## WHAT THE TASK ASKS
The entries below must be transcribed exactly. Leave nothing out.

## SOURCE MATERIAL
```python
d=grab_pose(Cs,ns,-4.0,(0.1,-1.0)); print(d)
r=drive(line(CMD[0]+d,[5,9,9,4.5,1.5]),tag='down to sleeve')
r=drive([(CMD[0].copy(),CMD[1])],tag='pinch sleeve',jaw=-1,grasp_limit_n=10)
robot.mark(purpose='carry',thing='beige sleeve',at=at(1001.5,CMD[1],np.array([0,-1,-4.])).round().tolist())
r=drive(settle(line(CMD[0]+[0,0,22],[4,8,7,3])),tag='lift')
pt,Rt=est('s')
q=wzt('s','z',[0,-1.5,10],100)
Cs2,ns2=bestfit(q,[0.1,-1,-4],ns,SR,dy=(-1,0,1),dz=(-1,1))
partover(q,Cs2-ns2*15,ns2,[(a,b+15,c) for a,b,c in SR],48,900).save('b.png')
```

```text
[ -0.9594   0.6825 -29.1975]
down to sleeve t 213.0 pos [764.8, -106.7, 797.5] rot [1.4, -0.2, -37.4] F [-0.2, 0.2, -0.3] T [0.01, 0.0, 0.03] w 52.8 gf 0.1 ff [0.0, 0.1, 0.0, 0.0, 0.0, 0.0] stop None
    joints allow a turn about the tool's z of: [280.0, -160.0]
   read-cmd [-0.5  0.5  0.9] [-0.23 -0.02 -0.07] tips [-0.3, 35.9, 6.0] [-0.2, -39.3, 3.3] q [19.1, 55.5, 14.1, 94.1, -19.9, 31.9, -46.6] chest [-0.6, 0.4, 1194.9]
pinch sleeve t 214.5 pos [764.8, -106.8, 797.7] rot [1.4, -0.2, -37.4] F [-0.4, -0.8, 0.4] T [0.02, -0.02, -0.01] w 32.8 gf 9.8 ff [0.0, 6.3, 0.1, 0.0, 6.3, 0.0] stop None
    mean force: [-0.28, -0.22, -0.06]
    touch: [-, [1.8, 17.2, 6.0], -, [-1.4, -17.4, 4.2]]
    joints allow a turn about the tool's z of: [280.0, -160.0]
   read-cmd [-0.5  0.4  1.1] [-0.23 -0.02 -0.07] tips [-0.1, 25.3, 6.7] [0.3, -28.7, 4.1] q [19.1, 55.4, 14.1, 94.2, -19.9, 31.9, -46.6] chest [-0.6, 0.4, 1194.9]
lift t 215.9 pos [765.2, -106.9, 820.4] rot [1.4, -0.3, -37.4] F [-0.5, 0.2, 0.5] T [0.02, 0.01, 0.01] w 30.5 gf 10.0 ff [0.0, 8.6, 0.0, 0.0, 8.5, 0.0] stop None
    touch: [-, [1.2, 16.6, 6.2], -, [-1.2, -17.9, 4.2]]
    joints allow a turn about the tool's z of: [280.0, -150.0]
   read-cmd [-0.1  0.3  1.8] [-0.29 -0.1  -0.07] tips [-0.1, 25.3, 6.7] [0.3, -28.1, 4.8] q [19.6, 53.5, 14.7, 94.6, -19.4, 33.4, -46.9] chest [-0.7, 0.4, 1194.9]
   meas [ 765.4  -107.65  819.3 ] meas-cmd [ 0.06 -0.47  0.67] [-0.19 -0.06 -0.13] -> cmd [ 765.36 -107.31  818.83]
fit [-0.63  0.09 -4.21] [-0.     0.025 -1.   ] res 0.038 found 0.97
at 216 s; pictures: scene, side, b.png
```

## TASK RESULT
```python
d=grab_pose(Cs,ns,-4.0,(0.1,-1.0)); print(d)
r=drive(line(CMD[0]+d,[5,9,9,4.5,1.5]),tag='down to sleeve')
r=drive([(CMD[0].copy(),CMD[1])],tag='pinch sleeve',jaw=-1,grasp_limit_n=10)
robot.mark(purpose='carry',thing='beige sleeve',at=at(1001.5,CMD[1],np.array([0,-1,-4.])).round().tolist())
r=drive(settle(line(CMD[0]+[0,0,22],[4,8,7,3])),tag='lift')
pt,Rt=est('s')
q=wzt('s','z',[0,-1.5,10],100)
Cs2,ns2=bestfit(q,[0.1,-1,-4],ns,SR,dy=(-1,0,1),dz=(-1,1))
partover(q,Cs2-ns2*15,ns2,[(a,b+15,c) for a,b,c in SR],48,900).save('b.png')
```

```text
[ -0.9594   0.6825 -29.1975]
down to sleeve t 213.0 pos [764.8, -106.7, 797.5] rot [1.4, -0.2, -37.4] F [-0.2, 0.2, -0.3] T [0.01, 0.0, 0.03] w 52.8 gf 0.1 ff [0.0, 0.1, 0.0, 0.0, 0.0, 0.0] stop None
    joints allow a turn about the tool's z of: [280.0, -160.0]
   read-cmd [-0.5  0.5  0.9] [-0.23 -0.02 -0.07] tips [-0.3, 35.9, 6.0] [-0.2, -39.3, 3.3] q [19.1, 55.5, 14.1, 94.1, -19.9, 31.9, -46.6] chest [-0.6, 0.4, 1194.9]
pinch sleeve t 214.5 pos [764.8, -106.8, 797.7] rot [1.4, -0.2, -37.4] F [-0.4, -0.8, 0.4] T [0.02, -0.02, -0.01] w 32.8 gf 9.8 ff [0.0, 6.3, 0.1, 0.0, 6.3, 0.0] stop None
    mean force: [-0.28, -0.22, -0.06]
    touch: [-, [1.8, 17.2, 6.0], -, [-1.4, -17.4, 4.2]]
    joints allow a turn about the tool's z of: [280.0, -160.0]
   read-cmd [-0.5  0.4  1.1] [-0.23 -0.02 -0.07] tips [-0.1, 25.3, 6.7] [0.3, -28.7, 4.1] q [19.1, 55.4, 14.1, 94.2, -19.9, 31.9, -46.6] chest [-0.6, 0.4, 1194.9]
lift t 215.9 pos [765.2, -106.9, 820.4] rot [1.4, -0.3, -37.4] F [-0.5, 0.2, 0.5] T [0.02, 0.01, 0.01] w 30.5 gf 10.0 ff [0.0, 8.6, 0.0, 0.0, 8.5, 0.0] stop None
    touch: [-, [1.2, 16.6, 6.2], -, [-1.2, -17.9, 4.2]]
    joints allow a turn about the tool's z of: [280.0, -150.0]
   read-cmd [-0.1  0.3  1.8] [-0.29 -0.1  -0.07] tips [-0.1, 25.3, 6.7] [0.3, -28.1, 4.8] q [19.6, 53.5, 14.7, 94.6, -19.4, 33.4, -46.9] chest [-0.7, 0.4, 1194.9]
   meas [ 765.4  -107.65  819.3 ] meas-cmd [ 0.06 -0.47  0.67] [-0.19 -0.06 -0.13] -> cmd [ 765.36 -107.31  818.83]
fit [-0.63  0.09 -4.21] [-0.     0.025 -1.   ] res 0.038 found 0.97
at 216 s; pictures: scene, side, b.png
```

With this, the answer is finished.